Linux servers using GLibC versions 2.12 and later may encounter an issue where a node goes down and the /var/log/aerospke-console.[SERVER PID] contains the error *** glibc detected *** /usr/bin/cld: invalid fastbin entry (free): [ADDRESS] ***.

This may be due to a bug in GLibC. The RedHat Advisories provide additional details. See https://rhn.redhat.com/errata/RHBA-2014-0480.html and Red Hat Customer Portal - Access to 24x7 support and knowledge

If you encounter this error, first determine if you are using an affected version of GLibC:

rpm -qa | grep glibc

If your version of GLibC is 2.12 and does not have a .149 or later suffix, then your server may be affected by this issue.

If so, apply the security fix as described by your vendor. For RedHat systems, see: Red Hat Customer Portal - Access to 24x7 support and knowledge

For other systems, please contact your Linux vendor to determine if there is an update available to fix the issue specified in Red Hat Customer Portal - Access to 24x7 support and knowledge.

To be broader:

if you are running Centos 6 prior to 6.6, you are exposed to this bug. Extreme load on large multicore machines will lead to infrequent crashes.

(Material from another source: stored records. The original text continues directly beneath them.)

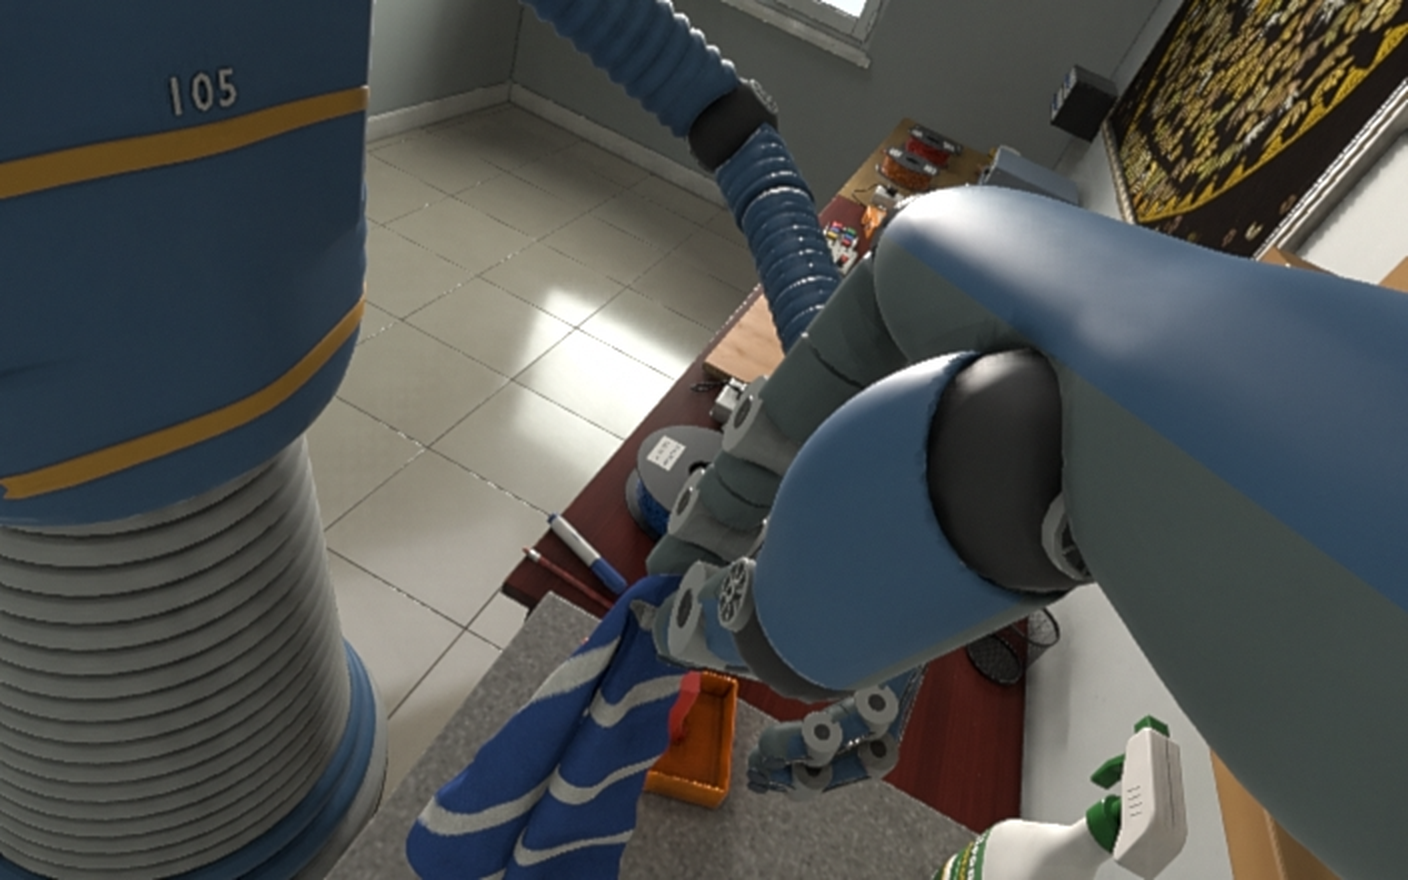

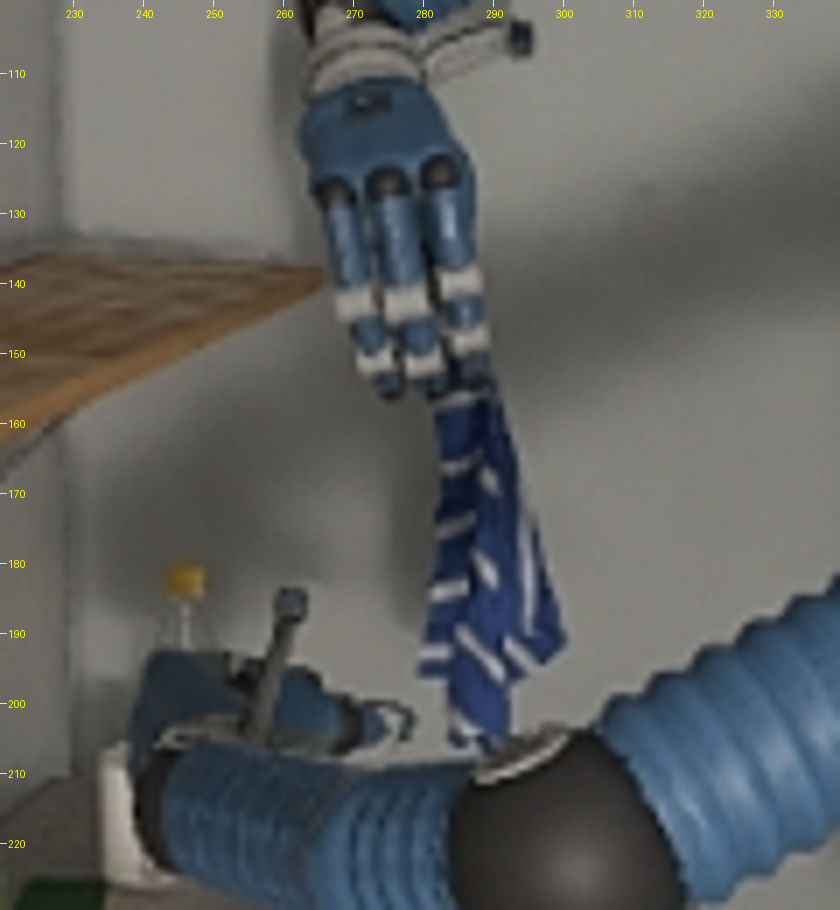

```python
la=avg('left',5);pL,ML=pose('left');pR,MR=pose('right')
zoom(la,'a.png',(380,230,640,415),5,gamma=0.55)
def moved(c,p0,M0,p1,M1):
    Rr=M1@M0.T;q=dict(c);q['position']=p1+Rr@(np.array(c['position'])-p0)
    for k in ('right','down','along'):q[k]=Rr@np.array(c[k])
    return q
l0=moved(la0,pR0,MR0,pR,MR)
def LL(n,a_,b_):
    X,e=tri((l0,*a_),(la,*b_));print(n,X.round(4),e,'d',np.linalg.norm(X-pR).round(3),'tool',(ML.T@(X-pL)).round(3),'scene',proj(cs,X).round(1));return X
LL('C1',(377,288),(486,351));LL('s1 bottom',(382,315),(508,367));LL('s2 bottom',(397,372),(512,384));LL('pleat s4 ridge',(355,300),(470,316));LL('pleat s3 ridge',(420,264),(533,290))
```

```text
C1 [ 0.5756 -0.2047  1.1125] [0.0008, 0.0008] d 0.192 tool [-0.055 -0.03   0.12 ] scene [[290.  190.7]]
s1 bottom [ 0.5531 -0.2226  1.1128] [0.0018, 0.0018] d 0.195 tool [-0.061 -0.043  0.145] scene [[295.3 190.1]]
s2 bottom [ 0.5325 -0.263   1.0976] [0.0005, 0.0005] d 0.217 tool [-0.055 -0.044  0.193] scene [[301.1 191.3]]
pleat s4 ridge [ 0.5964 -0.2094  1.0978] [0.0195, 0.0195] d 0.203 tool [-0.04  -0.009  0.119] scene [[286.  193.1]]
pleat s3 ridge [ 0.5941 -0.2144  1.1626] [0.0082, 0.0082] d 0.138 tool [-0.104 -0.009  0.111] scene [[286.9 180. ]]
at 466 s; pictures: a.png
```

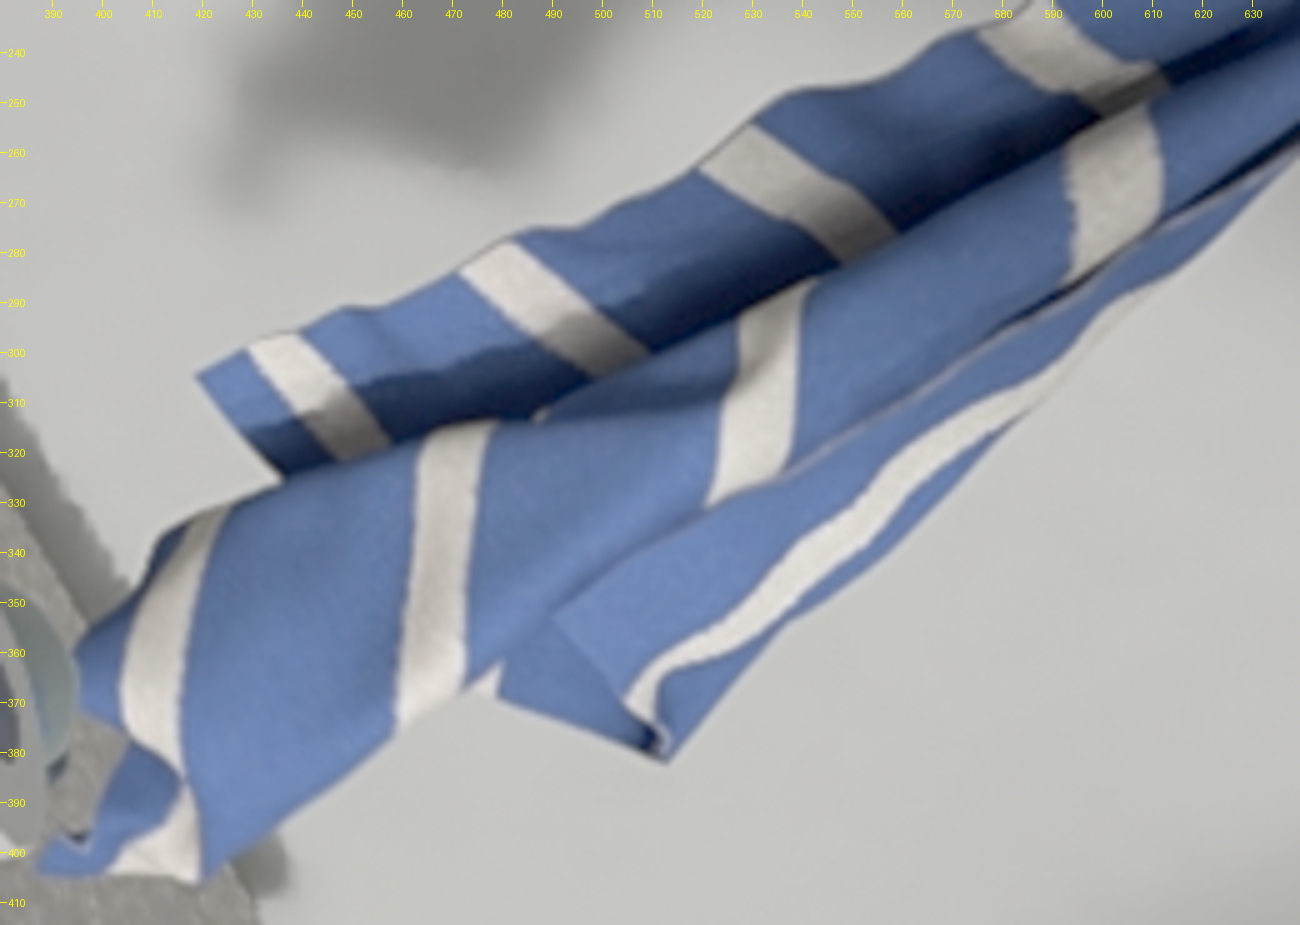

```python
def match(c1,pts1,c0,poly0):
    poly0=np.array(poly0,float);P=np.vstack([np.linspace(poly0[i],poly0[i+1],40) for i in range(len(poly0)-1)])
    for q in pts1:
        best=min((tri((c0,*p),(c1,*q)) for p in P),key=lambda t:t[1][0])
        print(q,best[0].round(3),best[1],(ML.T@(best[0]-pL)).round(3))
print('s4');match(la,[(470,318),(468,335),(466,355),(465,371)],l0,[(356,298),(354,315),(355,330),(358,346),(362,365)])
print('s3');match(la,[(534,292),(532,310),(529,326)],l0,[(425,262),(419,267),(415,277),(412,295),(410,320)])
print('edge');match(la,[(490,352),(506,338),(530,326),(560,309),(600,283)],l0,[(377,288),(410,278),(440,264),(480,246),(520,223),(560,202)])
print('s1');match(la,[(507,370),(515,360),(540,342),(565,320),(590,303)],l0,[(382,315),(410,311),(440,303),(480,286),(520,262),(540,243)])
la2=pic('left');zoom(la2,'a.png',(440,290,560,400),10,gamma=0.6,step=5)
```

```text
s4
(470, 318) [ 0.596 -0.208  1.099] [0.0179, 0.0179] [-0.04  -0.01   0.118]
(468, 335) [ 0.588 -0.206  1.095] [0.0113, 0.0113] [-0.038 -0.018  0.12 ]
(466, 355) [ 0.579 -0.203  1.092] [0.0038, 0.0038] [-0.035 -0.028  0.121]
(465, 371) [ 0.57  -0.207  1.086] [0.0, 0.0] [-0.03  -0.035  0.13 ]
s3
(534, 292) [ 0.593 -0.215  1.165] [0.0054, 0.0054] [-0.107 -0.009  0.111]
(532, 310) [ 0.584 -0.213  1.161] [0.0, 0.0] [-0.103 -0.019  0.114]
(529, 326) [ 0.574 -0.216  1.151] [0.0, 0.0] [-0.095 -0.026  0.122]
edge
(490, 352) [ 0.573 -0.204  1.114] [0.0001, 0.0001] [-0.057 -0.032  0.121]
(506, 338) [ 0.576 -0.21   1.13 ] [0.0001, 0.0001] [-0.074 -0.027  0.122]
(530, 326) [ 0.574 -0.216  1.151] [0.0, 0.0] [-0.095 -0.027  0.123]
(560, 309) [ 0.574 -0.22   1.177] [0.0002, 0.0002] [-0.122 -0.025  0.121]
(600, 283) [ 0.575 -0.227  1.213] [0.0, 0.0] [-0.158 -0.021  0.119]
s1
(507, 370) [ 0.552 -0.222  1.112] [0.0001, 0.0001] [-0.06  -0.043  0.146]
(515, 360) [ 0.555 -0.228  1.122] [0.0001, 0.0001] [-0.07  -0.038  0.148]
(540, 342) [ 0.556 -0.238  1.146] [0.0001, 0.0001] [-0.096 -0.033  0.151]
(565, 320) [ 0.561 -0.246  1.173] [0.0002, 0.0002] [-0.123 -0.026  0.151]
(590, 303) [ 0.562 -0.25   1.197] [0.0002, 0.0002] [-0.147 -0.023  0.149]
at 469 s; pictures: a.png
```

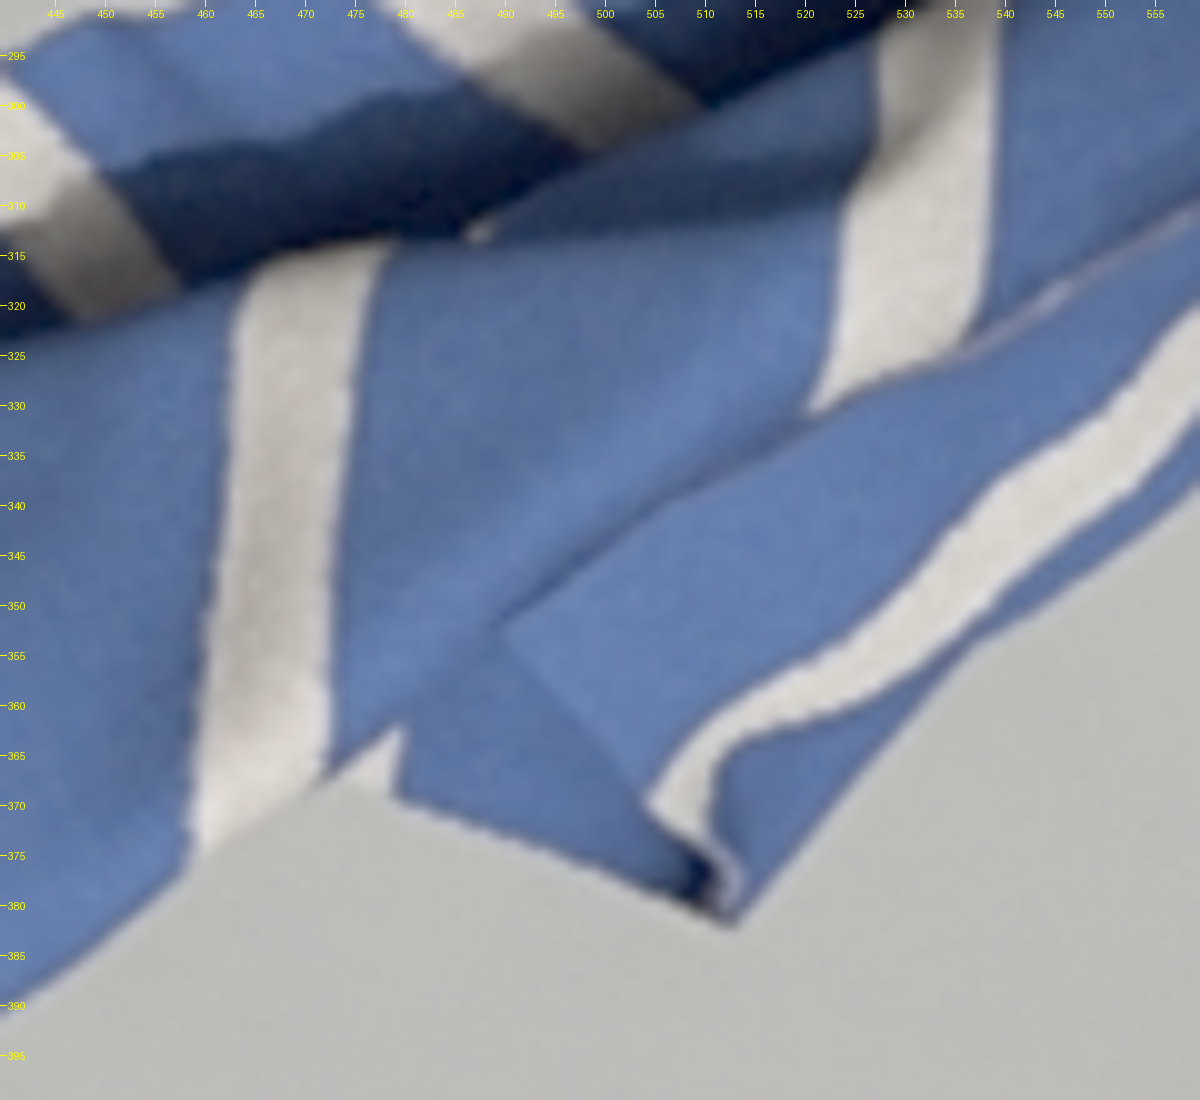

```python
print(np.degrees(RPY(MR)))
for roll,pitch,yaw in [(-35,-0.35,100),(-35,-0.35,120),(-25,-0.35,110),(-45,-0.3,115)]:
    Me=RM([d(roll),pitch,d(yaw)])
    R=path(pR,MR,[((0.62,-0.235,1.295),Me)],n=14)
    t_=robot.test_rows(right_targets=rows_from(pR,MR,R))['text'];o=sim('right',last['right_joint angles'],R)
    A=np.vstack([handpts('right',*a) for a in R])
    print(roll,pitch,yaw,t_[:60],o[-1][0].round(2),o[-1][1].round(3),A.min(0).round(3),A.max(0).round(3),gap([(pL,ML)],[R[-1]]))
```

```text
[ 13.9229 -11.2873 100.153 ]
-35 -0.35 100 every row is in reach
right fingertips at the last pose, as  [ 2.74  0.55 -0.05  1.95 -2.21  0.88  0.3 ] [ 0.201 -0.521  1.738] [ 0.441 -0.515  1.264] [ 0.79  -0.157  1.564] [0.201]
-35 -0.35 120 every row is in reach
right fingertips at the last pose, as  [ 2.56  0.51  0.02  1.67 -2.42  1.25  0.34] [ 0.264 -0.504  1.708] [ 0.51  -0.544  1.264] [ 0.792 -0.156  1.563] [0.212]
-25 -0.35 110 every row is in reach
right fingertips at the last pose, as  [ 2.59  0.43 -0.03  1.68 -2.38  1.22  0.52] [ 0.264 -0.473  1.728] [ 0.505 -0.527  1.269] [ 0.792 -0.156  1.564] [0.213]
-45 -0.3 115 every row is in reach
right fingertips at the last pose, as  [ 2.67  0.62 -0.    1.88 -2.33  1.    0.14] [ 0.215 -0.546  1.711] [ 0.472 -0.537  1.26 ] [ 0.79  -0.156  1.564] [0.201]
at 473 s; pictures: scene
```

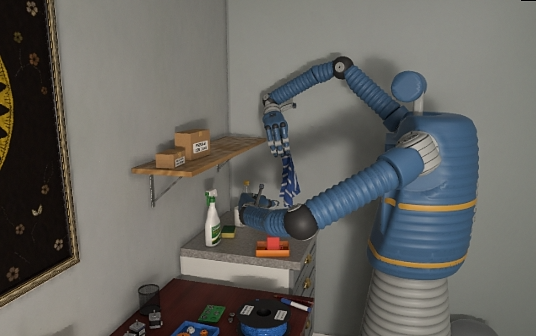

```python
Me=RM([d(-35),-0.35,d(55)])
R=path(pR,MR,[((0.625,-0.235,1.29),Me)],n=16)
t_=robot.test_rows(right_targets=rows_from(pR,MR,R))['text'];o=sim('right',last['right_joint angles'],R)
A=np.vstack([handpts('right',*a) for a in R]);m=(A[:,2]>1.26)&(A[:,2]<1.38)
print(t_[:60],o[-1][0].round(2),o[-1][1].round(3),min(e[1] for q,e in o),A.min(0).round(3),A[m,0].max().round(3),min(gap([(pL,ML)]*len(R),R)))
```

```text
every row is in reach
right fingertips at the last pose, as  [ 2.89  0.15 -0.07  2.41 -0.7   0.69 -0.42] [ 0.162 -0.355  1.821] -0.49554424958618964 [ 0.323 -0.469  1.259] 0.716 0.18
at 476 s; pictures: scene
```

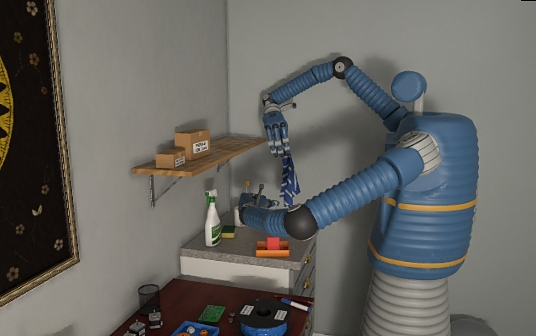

Aerospike 3.x is not exposed, due to our use of JEMalloc in that code line. In recent 2.x, you can also switch to JEMalloc (contact support for our best practices of JEMalloc version). Our switch to JEMalloc was partially driven by the desire to test against a stable, known memory allocator, instead of “whatever version the distro has”. And – JEMalloc is better suited to Aerospike’s user patterns (faster & less fragmentation — use of JEMalloc arenas has shown great benefits).

To be more complex:

This has been a long term bug in Linux Clib. It was first reported in Jan 2013 against Clib 2.15, patched in december 2013, and that patch had to ripple up and down the distributions, which took mid and into 2014. It seems this patch has worked its way through all distributions. Clib 2.19 and forward are certainly free of this bug.

The bug was originally reported in Fedora 19, and there are repro recipes in various Ubuntu distros, so tracking down whether you are exposed or not might take some time. Generally, if you see the “invalid fastbin” it’s time to get up to date on your distro (don’t need to switch to a more recent distro, just be fully patched).

Reading the CLib bug report at sourceware.org instead of RedHat can be instructive, as the Sourceware bug list is the “upstream” that RedHat pulls from. If you are looking in other distros to see if the patch was applied, they should use the CLib bug number 15073. 15073 – Race condition using ATOMIC_FASTBINS in _int_free causes crash or heap corruption

For further interest to those who write system code in C, we were put on the right track by the “invalid fastbin entry” line. That is a message that a naive duplicate / free error won’t generate. Only a very special hit to memory from app code would cause that error, and when we saw it on 4 servers in exactly the same way, we realized the symptom was more likely a CLib problem than an application (aerospike) problem.

Further complicating our root cause analysis, this CLib corruption throws a SIGINT or a SIGTERM (I forget which). Just about any other signal would have been better, because both SIGINT and SIGTERM are generally user-generated signals. As developers have been confused when they CTL-C Aerospike in foreground mode then see a “callback stack” (why does my server crash when I CTL-C?), we had disabled logging callback stacks on these signals. No longer.

Don’t blame the CLib devs, though. The Linux/Unix/SysV/etc signal mechanism is long in the tooth and very hoary, and there isn’t a better signal to use. You can’t really use SIGSEGV because people patch that, and SIGFPE and SIGILL are very specific. You might argue for SIGSYS but I’ve never tried the POSIX.1-2001 signals - I wouldn’t expect a broadly ported library like GLibc to use more modern signals.